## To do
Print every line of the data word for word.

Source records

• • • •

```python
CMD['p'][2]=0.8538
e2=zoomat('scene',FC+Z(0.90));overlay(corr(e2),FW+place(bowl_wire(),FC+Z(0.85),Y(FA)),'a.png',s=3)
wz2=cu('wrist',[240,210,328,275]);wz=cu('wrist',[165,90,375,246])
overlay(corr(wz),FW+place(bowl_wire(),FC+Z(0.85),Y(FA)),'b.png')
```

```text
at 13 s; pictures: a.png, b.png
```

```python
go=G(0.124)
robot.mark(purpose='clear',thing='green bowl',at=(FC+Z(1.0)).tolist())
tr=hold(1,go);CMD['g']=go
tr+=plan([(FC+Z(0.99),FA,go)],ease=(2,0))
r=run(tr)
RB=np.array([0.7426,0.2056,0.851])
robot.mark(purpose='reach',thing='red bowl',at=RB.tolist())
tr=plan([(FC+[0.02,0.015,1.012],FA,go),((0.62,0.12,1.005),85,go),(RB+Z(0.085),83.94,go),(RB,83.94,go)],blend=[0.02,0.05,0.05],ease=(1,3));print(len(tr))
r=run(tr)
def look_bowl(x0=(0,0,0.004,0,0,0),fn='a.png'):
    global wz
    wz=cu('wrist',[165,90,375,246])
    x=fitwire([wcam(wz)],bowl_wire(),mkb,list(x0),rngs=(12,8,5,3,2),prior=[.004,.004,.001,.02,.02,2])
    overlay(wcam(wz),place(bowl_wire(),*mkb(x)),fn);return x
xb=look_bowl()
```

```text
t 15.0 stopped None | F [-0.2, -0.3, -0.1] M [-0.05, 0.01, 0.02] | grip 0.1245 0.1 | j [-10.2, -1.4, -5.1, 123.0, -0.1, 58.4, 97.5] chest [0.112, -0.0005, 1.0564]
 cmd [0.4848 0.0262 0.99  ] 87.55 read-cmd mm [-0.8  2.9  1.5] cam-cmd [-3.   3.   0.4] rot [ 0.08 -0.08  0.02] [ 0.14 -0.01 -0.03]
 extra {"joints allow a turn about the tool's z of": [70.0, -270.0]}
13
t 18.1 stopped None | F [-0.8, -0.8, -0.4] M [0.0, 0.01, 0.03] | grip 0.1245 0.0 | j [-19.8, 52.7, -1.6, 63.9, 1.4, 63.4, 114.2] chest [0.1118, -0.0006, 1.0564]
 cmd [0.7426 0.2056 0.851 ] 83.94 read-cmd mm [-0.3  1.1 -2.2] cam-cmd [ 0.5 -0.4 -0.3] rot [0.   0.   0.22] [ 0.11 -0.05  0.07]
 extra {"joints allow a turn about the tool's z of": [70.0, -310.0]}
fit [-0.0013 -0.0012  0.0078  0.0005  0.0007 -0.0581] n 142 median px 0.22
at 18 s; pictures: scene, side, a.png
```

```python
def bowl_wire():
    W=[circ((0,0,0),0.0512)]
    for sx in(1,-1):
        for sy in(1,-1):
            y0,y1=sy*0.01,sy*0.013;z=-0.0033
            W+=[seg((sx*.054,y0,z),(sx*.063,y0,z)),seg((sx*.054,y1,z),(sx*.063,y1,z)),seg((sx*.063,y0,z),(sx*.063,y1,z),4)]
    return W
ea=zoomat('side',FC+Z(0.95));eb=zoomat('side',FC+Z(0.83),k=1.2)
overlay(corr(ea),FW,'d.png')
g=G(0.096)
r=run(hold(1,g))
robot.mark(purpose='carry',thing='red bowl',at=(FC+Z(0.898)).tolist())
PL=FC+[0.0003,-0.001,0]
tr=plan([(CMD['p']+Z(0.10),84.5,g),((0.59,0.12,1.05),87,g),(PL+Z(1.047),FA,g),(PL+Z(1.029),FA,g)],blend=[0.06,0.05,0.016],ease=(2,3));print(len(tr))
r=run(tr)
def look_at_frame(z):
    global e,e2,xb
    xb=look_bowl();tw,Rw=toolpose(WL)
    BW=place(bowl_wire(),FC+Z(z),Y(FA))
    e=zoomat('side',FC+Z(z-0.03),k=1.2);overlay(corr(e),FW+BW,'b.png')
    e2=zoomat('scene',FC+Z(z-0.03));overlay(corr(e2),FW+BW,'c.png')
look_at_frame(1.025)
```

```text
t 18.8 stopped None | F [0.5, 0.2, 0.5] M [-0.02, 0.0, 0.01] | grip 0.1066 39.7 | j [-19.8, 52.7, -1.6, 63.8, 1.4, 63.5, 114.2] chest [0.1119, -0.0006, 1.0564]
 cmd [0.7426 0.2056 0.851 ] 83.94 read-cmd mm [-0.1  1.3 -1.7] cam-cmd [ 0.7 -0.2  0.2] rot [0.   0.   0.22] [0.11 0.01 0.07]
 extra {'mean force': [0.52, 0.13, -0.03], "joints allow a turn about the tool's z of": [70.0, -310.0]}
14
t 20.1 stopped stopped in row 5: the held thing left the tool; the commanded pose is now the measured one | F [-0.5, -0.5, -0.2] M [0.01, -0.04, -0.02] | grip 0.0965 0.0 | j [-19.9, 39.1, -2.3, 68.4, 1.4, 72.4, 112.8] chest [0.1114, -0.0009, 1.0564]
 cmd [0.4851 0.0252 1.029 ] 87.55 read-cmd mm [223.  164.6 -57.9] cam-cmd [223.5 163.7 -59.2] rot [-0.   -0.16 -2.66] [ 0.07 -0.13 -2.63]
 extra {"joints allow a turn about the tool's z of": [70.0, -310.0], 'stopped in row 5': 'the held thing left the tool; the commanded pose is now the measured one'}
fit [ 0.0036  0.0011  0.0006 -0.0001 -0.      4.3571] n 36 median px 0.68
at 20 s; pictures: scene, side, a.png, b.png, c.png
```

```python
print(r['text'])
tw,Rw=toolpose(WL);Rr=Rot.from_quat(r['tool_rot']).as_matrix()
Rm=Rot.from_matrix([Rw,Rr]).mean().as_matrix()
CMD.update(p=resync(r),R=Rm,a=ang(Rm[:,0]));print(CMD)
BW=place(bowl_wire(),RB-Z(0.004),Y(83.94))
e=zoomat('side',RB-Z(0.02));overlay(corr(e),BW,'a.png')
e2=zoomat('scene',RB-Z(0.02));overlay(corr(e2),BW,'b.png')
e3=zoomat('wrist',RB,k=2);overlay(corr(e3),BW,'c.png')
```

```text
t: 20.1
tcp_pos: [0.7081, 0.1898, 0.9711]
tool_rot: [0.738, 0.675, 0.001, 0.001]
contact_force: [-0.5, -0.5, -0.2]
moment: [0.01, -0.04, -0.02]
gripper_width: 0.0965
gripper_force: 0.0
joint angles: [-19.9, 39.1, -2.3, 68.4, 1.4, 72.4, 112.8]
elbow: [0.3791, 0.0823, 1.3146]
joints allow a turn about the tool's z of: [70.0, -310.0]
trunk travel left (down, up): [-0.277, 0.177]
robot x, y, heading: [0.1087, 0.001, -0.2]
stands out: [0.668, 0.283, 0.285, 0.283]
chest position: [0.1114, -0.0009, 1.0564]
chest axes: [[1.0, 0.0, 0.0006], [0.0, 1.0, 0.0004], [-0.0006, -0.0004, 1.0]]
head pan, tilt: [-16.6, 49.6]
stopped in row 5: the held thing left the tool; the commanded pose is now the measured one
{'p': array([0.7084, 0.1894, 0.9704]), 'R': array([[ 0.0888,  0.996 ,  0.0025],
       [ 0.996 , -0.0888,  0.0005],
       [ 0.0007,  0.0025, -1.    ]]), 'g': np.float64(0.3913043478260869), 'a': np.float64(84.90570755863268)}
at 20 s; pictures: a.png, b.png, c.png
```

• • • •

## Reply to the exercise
```python
CMD['p'][2]=0.8538
e2=zoomat('scene',FC+Z(0.90));overlay(corr(e2),FW+place(bowl_wire(),FC+Z(0.85),Y(FA)),'a.png',s=3)
wz2=cu('wrist',[240,210,328,275]);wz=cu('wrist',[165,90,375,246])
overlay(corr(wz),FW+place(bowl_wire(),FC+Z(0.85),Y(FA)),'b.png')
```

```text
at 13 s; pictures: a.png, b.png
```

```python
go=G(0.124)
robot.mark(purpose='clear',thing='green bowl',at=(FC+Z(1.0)).tolist())
tr=hold(1,go);CMD['g']=go
tr+=plan([(FC+Z(0.99),FA,go)],ease=(2,0))
r=run(tr)
RB=np.array([0.7426,0.2056,0.851])
robot.mark(purpose='reach',thing='red bowl',at=RB.tolist())
tr=plan([(FC+[0.02,0.015,1.012],FA,go),((0.62,0.12,1.005),85,go),(RB+Z(0.085),83.94,go),(RB,83.94,go)],blend=[0.02,0.05,0.05],ease=(1,3));print(len(tr))
r=run(tr)
def look_bowl(x0=(0,0,0.004,0,0,0),fn='a.png'):
    global wz
    wz=cu('wrist',[165,90,375,246])
    x=fitwire([wcam(wz)],bowl_wire(),mkb,list(x0),rngs=(12,8,5,3,2),prior=[.004,.004,.001,.02,.02,2])
    overlay(wcam(wz),place(bowl_wire(),*mkb(x)),fn);return x
xb=look_bowl()
```

```text
t 15.0 stopped None | F [-0.2, -0.3, -0.1] M [-0.05, 0.01, 0.02] | grip 0.1245 0.1 | j [-10.2, -1.4, -5.1, 123.0, -0.1, 58.4, 97.5] chest [0.112, -0.0005, 1.0564]
 cmd [0.4848 0.0262 0.99  ] 87.55 read-cmd mm [-0.8  2.9  1.5] cam-cmd [-3.   3.   0.4] rot [ 0.08 -0.08  0.02] [ 0.14 -0.01 -0.03]
 extra {"joints allow a turn about the tool's z of": [70.0, -270.0]}
13
t 18.1 stopped None | F [-0.8, -0.8, -0.4] M [0.0, 0.01, 0.03] | grip 0.1245 0.0 | j [-19.8, 52.7, -1.6, 63.9, 1.4, 63.4, 114.2] chest [0.1118, -0.0006, 1.0564]
 cmd [0.7426 0.2056 0.851 ] 83.94 read-cmd mm [-0.3  1.1 -2.2] cam-cmd [ 0.5 -0.4 -0.3] rot [0.   0.   0.22] [ 0.11 -0.05  0.07]
 extra {"joints allow a turn about the tool's z of": [70.0, -310.0]}
fit [-0.0013 -0.0012  0.0078  0.0005  0.0007 -0.0581] n 142 median px 0.22
at 18 s; pictures: scene, side, a.png
```

```python
def bowl_wire():
    W=[circ((0,0,0),0.0512)]
    for sx in(1,-1):
        for sy in(1,-1):
            y0,y1=sy*0.01,sy*0.013;z=-0.0033
            W+=[seg((sx*.054,y0,z),(sx*.063,y0,z)),seg((sx*.054,y1,z),(sx*.063,y1,z)),seg((sx*.063,y0,z),(sx*.063,y1,z),4)]
    return W
ea=zoomat('side',FC+Z(0.95));eb=zoomat('side',FC+Z(0.83),k=1.2)
overlay(corr(ea),FW,'d.png')
g=G(0.096)
r=run(hold(1,g))
robot.mark(purpose='carry',thing='red bowl',at=(FC+Z(0.898)).tolist())
PL=FC+[0.0003,-0.001,0]
tr=plan([(CMD['p']+Z(0.10),84.5,g),((0.59,0.12,1.05),87,g),(PL+Z(1.047),FA,g),(PL+Z(1.029),FA,g)],blend=[0.06,0.05,0.016],ease=(2,3));print(len(tr))
r=run(tr)
def look_at_frame(z):
    global e,e2,xb
    xb=look_bowl();tw,Rw=toolpose(WL)
    BW=place(bowl_wire(),FC+Z(z),Y(FA))
    e=zoomat('side',FC+Z(z-0.03),k=1.2);overlay(corr(e),FW+BW,'b.png')
    e2=zoomat('scene',FC+Z(z-0.03));overlay(corr(e2),FW+BW,'c.png')
look_at_frame(1.025)
```

```text
t 18.8 stopped None | F [0.5, 0.2, 0.5] M [-0.02, 0.0, 0.01] | grip 0.1066 39.7 | j [-19.8, 52.7, -1.6, 63.8, 1.4, 63.5, 114.2] chest [0.1119, -0.0006, 1.0564]
 cmd [0.7426 0.2056 0.851 ] 83.94 read-cmd mm [-0.1  1.3 -1.7] cam-cmd [ 0.7 -0.2  0.2] rot [0.   0.   0.22] [0.11 0.01 0.07]
 extra {'mean force': [0.52, 0.13, -0.03], "joints allow a turn about the tool's z of": [70.0, -310.0]}
14
t 20.1 stopped stopped in row 5: the held thing left the tool; the commanded pose is now the measured one | F [-0.5, -0.5, -0.2] M [0.01, -0.04, -0.02] | grip 0.0965 0.0 | j [-19.9, 39.1, -2.3, 68.4, 1.4, 72.4, 112.8] chest [0.1114, -0.0009, 1.0564]
 cmd [0.4851 0.0252 1.029 ] 87.55 read-cmd mm [223.  164.6 -57.9] cam-cmd [223.5 163.7 -59.2] rot [-0.   -0.16 -2.66] [ 0.07 -0.13 -2.63]
 extra {"joints allow a turn about the tool's z of": [70.0, -310.0], 'stopped in row 5': 'the held thing left the tool; the commanded pose is now the measured one'}
fit [ 0.0036  0.0011  0.0006 -0.0001 -0.      4.3571] n 36 median px 0.68
at 20 s; pictures: scene, side, a.png, b.png, c.png
```

```python
print(r['text'])
tw,Rw=toolpose(WL);Rr=Rot.from_quat(r['tool_rot']).as_matrix()
Rm=Rot.from_matrix([Rw,Rr]).mean().as_matrix()
CMD.update(p=resync(r),R=Rm,a=ang(Rm[:,0]));print(CMD)
BW=place(bowl_wire(),RB-Z(0.004),Y(83.94))
e=zoomat('side',RB-Z(0.02));overlay(corr(e),BW,'a.png')
e2=zoomat('scene',RB-Z(0.02));overlay(corr(e2),BW,'b.png')
e3=zoomat('wrist',RB,k=2);overlay(corr(e3),BW,'c.png')
```

```text
t: 20.1
tcp_pos: [0.7081, 0.1898, 0.9711]
tool_rot: [0.738, 0.675, 0.001, 0.001]
contact_force: [-0.5, -0.5, -0.2]
moment: [0.01, -0.04, -0.02]
gripper_width: 0.0965
gripper_force: 0.0
joint angles: [-19.9, 39.1, -2.3, 68.4, 1.4, 72.4, 112.8]
elbow: [0.3791, 0.0823, 1.3146]
joints allow a turn about the tool's z of: [70.0, -310.0]
trunk travel left (down, up): [-0.277, 0.177]
robot x, y, heading: [0.1087, 0.001, -0.2]
stands out: [0.668, 0.283, 0.285, 0.283]
chest position: [0.1114, -0.0009, 1.0564]
chest axes: [[1.0, 0.0, 0.0006], [0.0, 1.0, 0.0004], [-0.0006, -0.0004, 1.0]]
head pan, tilt: [-16.6, 49.6]
stopped in row 5: the held thing left the tool; the commanded pose is now the measured one
{'p': array([0.7084, 0.1894, 0.9704]), 'R': array([[ 0.0888,  0.996 ,  0.0025],
       [ 0.996 , -0.0888,  0.0005],
       [ 0.0007,  0.0025, -1.    ]]), 'g': np.float64(0.3913043478260869), 'a': np.float64(84.90570755863268)}
at 20 s; pictures: a.png, b.png, c.png
```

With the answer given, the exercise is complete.